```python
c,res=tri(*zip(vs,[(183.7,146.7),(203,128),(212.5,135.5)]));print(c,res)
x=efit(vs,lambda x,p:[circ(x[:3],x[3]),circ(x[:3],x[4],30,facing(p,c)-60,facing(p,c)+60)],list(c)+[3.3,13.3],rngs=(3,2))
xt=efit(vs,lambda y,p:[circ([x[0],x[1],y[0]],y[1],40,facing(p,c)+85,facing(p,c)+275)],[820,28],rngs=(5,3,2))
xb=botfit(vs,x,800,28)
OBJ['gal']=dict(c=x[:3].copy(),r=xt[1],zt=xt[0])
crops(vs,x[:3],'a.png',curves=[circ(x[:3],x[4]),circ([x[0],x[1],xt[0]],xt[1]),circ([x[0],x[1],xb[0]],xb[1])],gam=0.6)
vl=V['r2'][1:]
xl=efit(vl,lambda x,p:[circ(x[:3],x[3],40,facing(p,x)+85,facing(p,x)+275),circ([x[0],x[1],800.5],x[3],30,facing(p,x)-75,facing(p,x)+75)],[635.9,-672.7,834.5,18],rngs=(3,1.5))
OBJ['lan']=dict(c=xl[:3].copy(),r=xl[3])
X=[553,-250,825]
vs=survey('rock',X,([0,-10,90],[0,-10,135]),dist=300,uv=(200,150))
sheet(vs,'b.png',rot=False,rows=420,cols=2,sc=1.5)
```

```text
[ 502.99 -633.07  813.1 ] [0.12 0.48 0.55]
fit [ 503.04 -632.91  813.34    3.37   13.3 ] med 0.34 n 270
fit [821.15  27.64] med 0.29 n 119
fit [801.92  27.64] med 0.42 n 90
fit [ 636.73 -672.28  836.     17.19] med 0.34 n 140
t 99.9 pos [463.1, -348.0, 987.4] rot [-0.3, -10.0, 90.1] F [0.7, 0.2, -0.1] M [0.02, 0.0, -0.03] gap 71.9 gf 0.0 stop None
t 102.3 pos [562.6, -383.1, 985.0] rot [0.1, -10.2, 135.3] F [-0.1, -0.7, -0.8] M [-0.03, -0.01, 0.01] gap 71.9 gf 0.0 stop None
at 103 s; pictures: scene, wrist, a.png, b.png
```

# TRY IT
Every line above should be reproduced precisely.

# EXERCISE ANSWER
```python
c,res=tri(*zip(vs,[(183.7,146.7),(203,128),(212.5,135.5)]));print(c,res)
x=efit(vs,lambda x,p:[circ(x[:3],x[3]),circ(x[:3],x[4],30,facing(p,c)-60,facing(p,c)+60)],list(c)+[3.3,13.3],rngs=(3,2))
xt=efit(vs,lambda y,p:[circ([x[0],x[1],y[0]],y[1],40,facing(p,c)+85,facing(p,c)+275)],[820,28],rngs=(5,3,2))
xb=botfit(vs,x,800,28)
OBJ['gal']=dict(c=x[:3].copy(),r=xt[1],zt=xt[0])
crops(vs,x[:3],'a.png',curves=[circ(x[:3],x[4]),circ([x[0],x[1],xt[0]],xt[1]),circ([x[0],x[1],xb[0]],xb[1])],gam=0.6)
vl=V['r2'][1:]
xl=efit(vl,lambda x,p:[circ(x[:3],x[3],40,facing(p,x)+85,facing(p,x)+275),circ([x[0],x[1],800.5],x[3],30,facing(p,x)-75,facing(p,x)+75)],[635.9,-672.7,834.5,18],rngs=(3,1.5))
OBJ['lan']=dict(c=xl[:3].copy(),r=xl[3])
X=[553,-250,825]
vs=survey('rock',X,([0,-10,90],[0,-10,135]),dist=300,uv=(200,150))
sheet(vs,'b.png',rot=False,rows=420,cols=2,sc=1.5)
```

```text
[ 502.99 -633.07  813.1 ] [0.12 0.48 0.55]
fit [ 503.04 -632.91  813.34    3.37   13.3 ] med 0.34 n 270
fit [821.15  27.64] med 0.29 n 119
fit [801.92  27.64] med 0.42 n 90
fit [ 636.73 -672.28  836.     17.19] med 0.34 n 140
t 99.9 pos [463.1, -348.0, 987.4] rot [-0.3, -10.0, 90.1] F [0.7, 0.2, -0.1] M [0.02, 0.0, -0.03] gap 71.9 gf 0.0 stop None
t 102.3 pos [562.6, -383.1, 985.0] rot [0.1, -10.2, 135.3] F [-0.1, -0.7, -0.8] M [-0.03, -0.01, 0.01] gap 71.9 gf 0.0 stop None
at 103 s; pictures: scene, wrist, a.png, b.png
```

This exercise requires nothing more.